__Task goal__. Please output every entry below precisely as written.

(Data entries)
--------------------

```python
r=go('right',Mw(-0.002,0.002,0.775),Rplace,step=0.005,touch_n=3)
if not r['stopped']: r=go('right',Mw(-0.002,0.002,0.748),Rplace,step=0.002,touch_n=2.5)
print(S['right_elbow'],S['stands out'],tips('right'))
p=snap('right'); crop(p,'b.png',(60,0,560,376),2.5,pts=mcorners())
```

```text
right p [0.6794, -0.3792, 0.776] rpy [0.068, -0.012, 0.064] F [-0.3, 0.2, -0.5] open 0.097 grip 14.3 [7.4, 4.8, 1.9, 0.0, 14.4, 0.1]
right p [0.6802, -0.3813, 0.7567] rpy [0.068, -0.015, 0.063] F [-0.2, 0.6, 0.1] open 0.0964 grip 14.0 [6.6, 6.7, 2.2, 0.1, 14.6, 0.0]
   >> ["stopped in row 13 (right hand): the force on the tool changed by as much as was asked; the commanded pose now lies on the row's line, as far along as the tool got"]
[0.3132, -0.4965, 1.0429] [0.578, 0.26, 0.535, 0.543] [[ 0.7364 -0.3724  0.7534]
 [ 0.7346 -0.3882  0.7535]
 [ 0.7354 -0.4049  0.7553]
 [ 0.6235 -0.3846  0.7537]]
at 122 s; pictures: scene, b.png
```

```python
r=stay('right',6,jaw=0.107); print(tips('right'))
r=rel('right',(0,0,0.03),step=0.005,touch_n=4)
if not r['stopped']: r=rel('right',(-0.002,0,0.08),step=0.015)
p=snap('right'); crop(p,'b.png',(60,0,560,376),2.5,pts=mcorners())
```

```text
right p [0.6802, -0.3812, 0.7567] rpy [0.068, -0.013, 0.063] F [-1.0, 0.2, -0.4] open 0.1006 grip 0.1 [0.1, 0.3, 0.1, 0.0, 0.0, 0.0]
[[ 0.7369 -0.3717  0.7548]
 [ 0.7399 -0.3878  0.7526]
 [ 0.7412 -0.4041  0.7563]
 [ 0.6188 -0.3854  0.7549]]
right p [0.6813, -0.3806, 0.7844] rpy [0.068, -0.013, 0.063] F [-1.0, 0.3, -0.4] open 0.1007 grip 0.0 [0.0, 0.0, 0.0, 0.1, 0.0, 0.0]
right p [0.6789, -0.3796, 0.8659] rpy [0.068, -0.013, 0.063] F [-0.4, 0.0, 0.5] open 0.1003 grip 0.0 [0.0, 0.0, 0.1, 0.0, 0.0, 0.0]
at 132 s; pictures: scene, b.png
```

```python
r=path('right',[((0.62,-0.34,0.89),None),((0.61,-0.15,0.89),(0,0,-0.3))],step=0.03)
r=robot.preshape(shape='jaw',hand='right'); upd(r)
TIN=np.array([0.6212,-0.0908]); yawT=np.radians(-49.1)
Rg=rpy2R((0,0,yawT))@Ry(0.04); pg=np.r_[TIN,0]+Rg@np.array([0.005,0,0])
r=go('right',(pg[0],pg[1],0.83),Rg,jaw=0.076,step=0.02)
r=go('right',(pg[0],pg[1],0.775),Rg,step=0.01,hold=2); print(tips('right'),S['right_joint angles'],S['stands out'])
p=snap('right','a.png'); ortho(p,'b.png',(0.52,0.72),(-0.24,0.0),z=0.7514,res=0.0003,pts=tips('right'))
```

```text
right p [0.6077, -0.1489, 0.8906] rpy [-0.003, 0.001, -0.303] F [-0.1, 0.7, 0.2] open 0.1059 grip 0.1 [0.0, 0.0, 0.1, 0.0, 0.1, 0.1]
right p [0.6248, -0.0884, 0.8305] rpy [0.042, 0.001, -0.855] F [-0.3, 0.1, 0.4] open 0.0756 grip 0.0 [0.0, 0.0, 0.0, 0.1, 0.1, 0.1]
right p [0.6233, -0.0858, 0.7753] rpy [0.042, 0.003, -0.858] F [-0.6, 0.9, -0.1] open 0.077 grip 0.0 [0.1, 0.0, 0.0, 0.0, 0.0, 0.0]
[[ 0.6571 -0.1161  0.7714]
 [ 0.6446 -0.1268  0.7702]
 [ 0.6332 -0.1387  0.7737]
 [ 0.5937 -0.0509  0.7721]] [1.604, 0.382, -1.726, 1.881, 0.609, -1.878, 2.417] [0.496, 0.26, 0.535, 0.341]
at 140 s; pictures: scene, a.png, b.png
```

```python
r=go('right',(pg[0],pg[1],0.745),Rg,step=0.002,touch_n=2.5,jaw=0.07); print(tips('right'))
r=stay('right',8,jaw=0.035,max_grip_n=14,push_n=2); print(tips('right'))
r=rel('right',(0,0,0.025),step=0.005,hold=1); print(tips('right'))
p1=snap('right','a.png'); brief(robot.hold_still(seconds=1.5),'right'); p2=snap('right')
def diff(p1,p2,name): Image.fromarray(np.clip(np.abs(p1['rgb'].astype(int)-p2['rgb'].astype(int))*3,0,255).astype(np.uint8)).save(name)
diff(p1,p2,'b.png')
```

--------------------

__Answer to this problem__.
```python
r=go('right',Mw(-0.002,0.002,0.775),Rplace,step=0.005,touch_n=3)
if not r['stopped']: r=go('right',Mw(-0.002,0.002,0.748),Rplace,step=0.002,touch_n=2.5)
print(S['right_elbow'],S['stands out'],tips('right'))
p=snap('right'); crop(p,'b.png',(60,0,560,376),2.5,pts=mcorners())
```

```text
right p [0.6794, -0.3792, 0.776] rpy [0.068, -0.012, 0.064] F [-0.3, 0.2, -0.5] open 0.097 grip 14.3 [7.4, 4.8, 1.9, 0.0, 14.4, 0.1]
right p [0.6802, -0.3813, 0.7567] rpy [0.068, -0.015, 0.063] F [-0.2, 0.6, 0.1] open 0.0964 grip 14.0 [6.6, 6.7, 2.2, 0.1, 14.6, 0.0]
   >> ["stopped in row 13 (right hand): the force on the tool changed by as much as was asked; the commanded pose now lies on the row's line, as far along as the tool got"]
[0.3132, -0.4965, 1.0429] [0.578, 0.26, 0.535, 0.543] [[ 0.7364 -0.3724  0.7534]
 [ 0.7346 -0.3882  0.7535]
 [ 0.7354 -0.4049  0.7553]
 [ 0.6235 -0.3846  0.7537]]
at 122 s; pictures: scene, b.png
```

```python
r=stay('right',6,jaw=0.107); print(tips('right'))
r=rel('right',(0,0,0.03),step=0.005,touch_n=4)
if not r['stopped']: r=rel('right',(-0.002,0,0.08),step=0.015)
p=snap('right'); crop(p,'b.png',(60,0,560,376),2.5,pts=mcorners())
```

```text
right p [0.6802, -0.3812, 0.7567] rpy [0.068, -0.013, 0.063] F [-1.0, 0.2, -0.4] open 0.1006 grip 0.1 [0.1, 0.3, 0.1, 0.0, 0.0, 0.0]
[[ 0.7369 -0.3717  0.7548]
 [ 0.7399 -0.3878  0.7526]
 [ 0.7412 -0.4041  0.7563]
 [ 0.6188 -0.3854  0.7549]]
right p [0.6813, -0.3806, 0.7844] rpy [0.068, -0.013, 0.063] F [-1.0, 0.3, -0.4] open 0.1007 grip 0.0 [0.0, 0.0, 0.0, 0.1, 0.0, 0.0]
right p [0.6789, -0.3796, 0.8659] rpy [0.068, -0.013, 0.063] F [-0.4, 0.0, 0.5] open 0.1003 grip 0.0 [0.0, 0.0, 0.1, 0.0, 0.0, 0.0]
at 132 s; pictures: scene, b.png
```

```python
r=path('right',[((0.62,-0.34,0.89),None),((0.61,-0.15,0.89),(0,0,-0.3))],step=0.03)
r=robot.preshape(shape='jaw',hand='right'); upd(r)
TIN=np.array([0.6212,-0.0908]); yawT=np.radians(-49.1)
Rg=rpy2R((0,0,yawT))@Ry(0.04); pg=np.r_[TIN,0]+Rg@np.array([0.005,0,0])
r=go('right',(pg[0],pg[1],0.83),Rg,jaw=0.076,step=0.02)
r=go('right',(pg[0],pg[1],0.775),Rg,step=0.01,hold=2); print(tips('right'),S['right_joint angles'],S['stands out'])
p=snap('right','a.png'); ortho(p,'b.png',(0.52,0.72),(-0.24,0.0),z=0.7514,res=0.0003,pts=tips('right'))
```

```text
right p [0.6077, -0.1489, 0.8906] rpy [-0.003, 0.001, -0.303] F [-0.1, 0.7, 0.2] open 0.1059 grip 0.1 [0.0, 0.0, 0.1, 0.0, 0.1, 0.1]
right p [0.6248, -0.0884, 0.8305] rpy [0.042, 0.001, -0.855] F [-0.3, 0.1, 0.4] open 0.0756 grip 0.0 [0.0, 0.0, 0.0, 0.1, 0.1, 0.1]
right p [0.6233, -0.0858, 0.7753] rpy [0.042, 0.003, -0.858] F [-0.6, 0.9, -0.1] open 0.077 grip 0.0 [0.1, 0.0, 0.0, 0.0, 0.0, 0.0]
[[ 0.6571 -0.1161  0.7714]
 [ 0.6446 -0.1268  0.7702]
 [ 0.6332 -0.1387  0.7737]
 [ 0.5937 -0.0509  0.7721]] [1.604, 0.382, -1.726, 1.881, 0.609, -1.878, 2.417] [0.496, 0.26, 0.535, 0.341]
at 140 s; pictures: scene, a.png, b.png
```

```python
r=go('right',(pg[0],pg[1],0.745),Rg,step=0.002,touch_n=2.5,jaw=0.07); print(tips('right'))
r=stay('right',8,jaw=0.035,max_grip_n=14,push_n=2); print(tips('right'))
r=rel('right',(0,0,0.025),step=0.005,hold=1); print(tips('right'))
p1=snap('right','a.png'); brief(robot.hold_still(seconds=1.5),'right'); p2=snap('right')
def diff(p1,p2,name): Image.fromarray(np.clip(np.abs(p1['rgb'].astype(int)-p2['rgb'].astype(int))*3,0,255).astype(np.uint8)).save(name)
diff(p1,p2,'b.png')
```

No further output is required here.